Reviews: “Mortal Kombat,” Beastie Boys and TV On The Radio

Mortal Kombat
I recently bought the new “Mortal Kombat” game for my X-Box 360 with high expectations. It was getting good reviews and as I normally never pay attention to other people’s reviews (thanks to Pitchfork.com’s music reviews being unbelievably snobbish), but when it comes to “MK” I need some input.
After the first two installments, the series became ridiculous and the opposite of “fun.” “MK3” also coincided with the end of the arcade era due to home consoles.
But the latest in the series went back to basics: blood, guts and brainless violence.
Not only that, it has a ton of hidden extras and downloadable content to keep me busy on my time off (about 6-to-8 hours on Saturdays).
The gameplay is also fixed. And by fixed, I mean I’m not baffled by what the heck I’m doing with the controls. Eliminating the run button, making combos fairly easy (“MK3” was notoriously frustrating for those whose hands do not move as fast as the speed of light).
The storyline is simple, outrageous and forgettable all in one. The only reason to play the story mode is to unlock two hidden characters. It’s not that hard and can be done in a few hours.
Then there are the classic fatalities. As desensitized as I thought I was, there have been some graphic violence in this game that made me a bit queasy.
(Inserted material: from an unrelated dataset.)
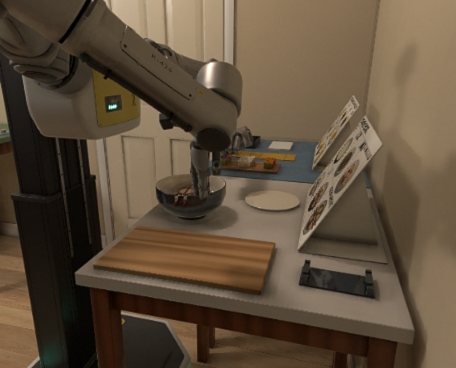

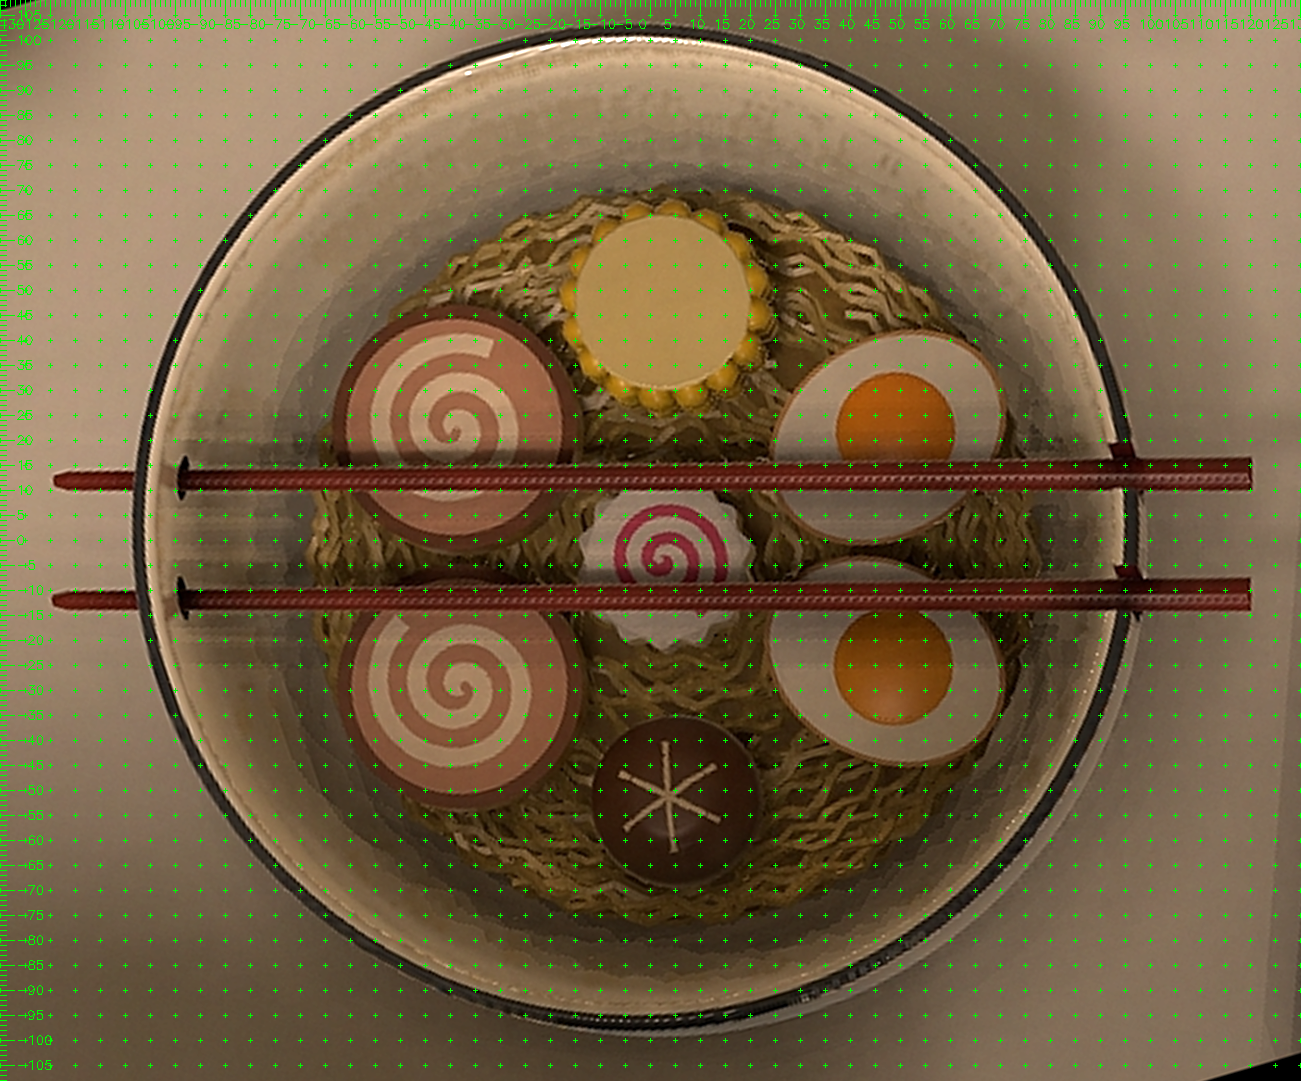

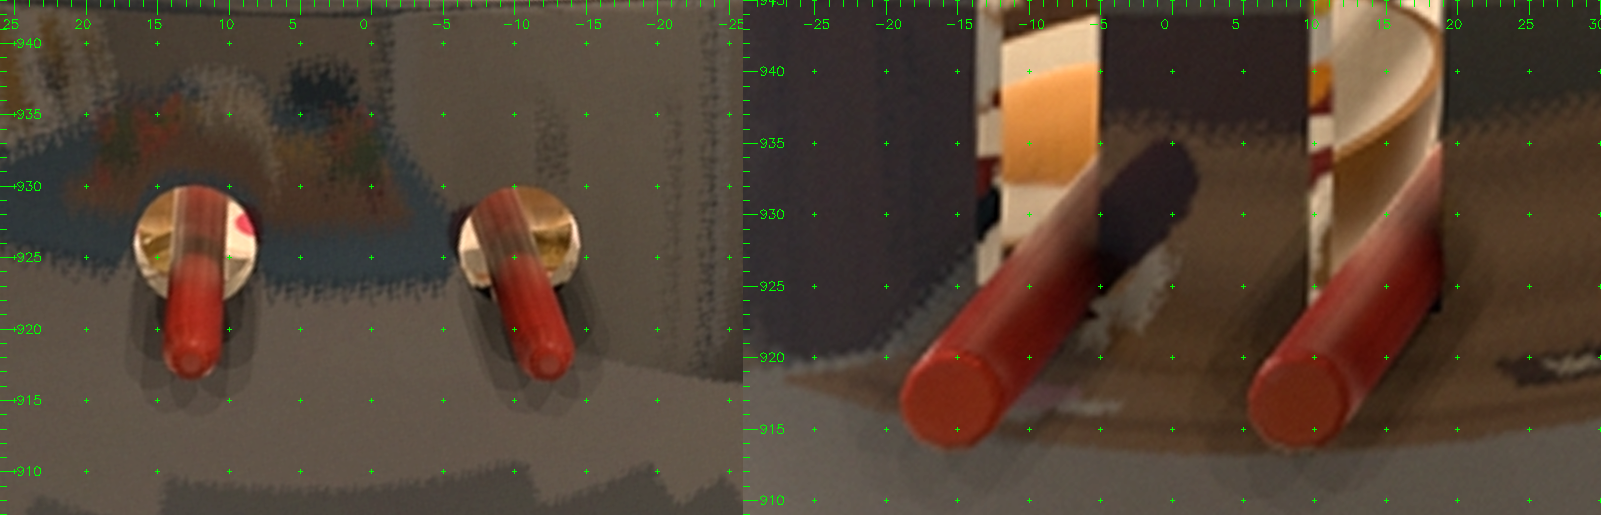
Yet, some are so insane that I question the sanity of the people who designed the game.
Anyway, the game features most of the characters from the first three games, tries to tie them together in the story mode and ends on a cliffhanger.
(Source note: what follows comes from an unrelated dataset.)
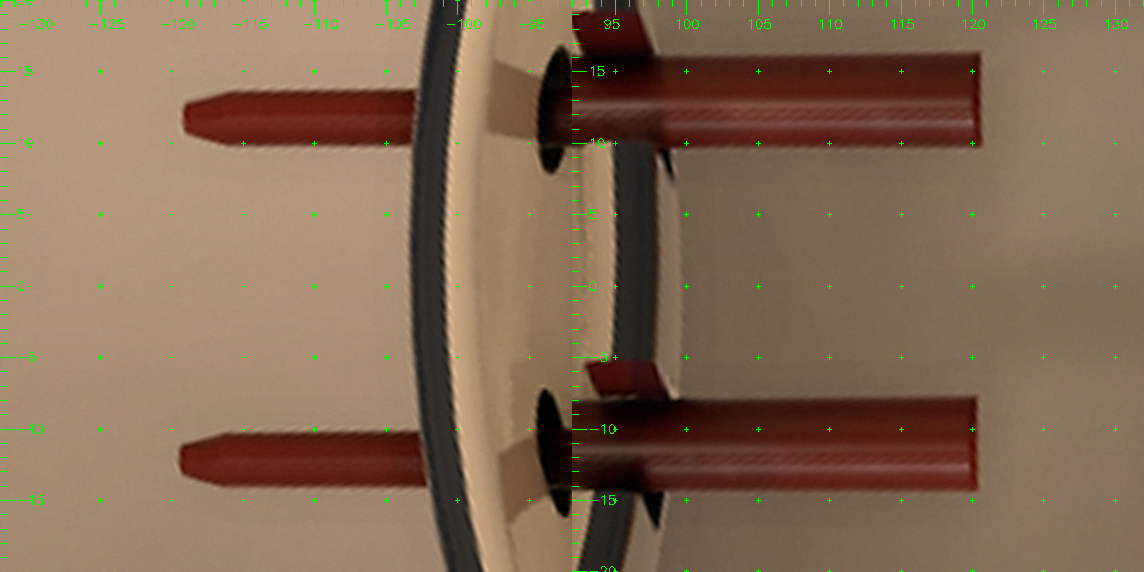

Overall, I enjoy the game and plan on wasting some of my time this weekend on it.

TV On The Radio Vs. The Beastie Boys
I recently purchased two new albums; the new TV On The Radio and the new Beastie Boys.
First, TVOTR’s new album, “Nine Types of Light” picks up in sound and vibe from their 2008 release “Dear Science.”
To describe this bands sound, I would have to say it sounds like a mash up between Nine Inch Nails, Radiohead and David Bowie. In a sense, awesome.
On a whole, the album is lush with sounds and atmosphere. The tunes are melodious and interesting. I doubt a band like this is destined for hit singles, but the music is well done, interesting and forces the listener to actually pay attention to it as a whole. It’s not a pick a song here type of band and album.
The Beastie Boys are back and better than what they were doing on their last proper release.
“Hot Sauce Committee Part 2” is what I would say would be a better follow up to 1998’s “Hello Nasty” in that it is layered with samples and live instruments. Their sense of humor seems to have come back as well, as their rhymes are as snarky as ever.
Granted, they are not the best rappers ever (that would be Jay Z in my opinion) but they have pushed the sonic boundaries of how hip hop has sounded since “Paul’s Boutique.” They implement hip hop with classical music, country, punk, jazz, funk and just about any other genre one can think of.
I highly recommend these two albums. Both are great, really weird and of high quality in sound and content.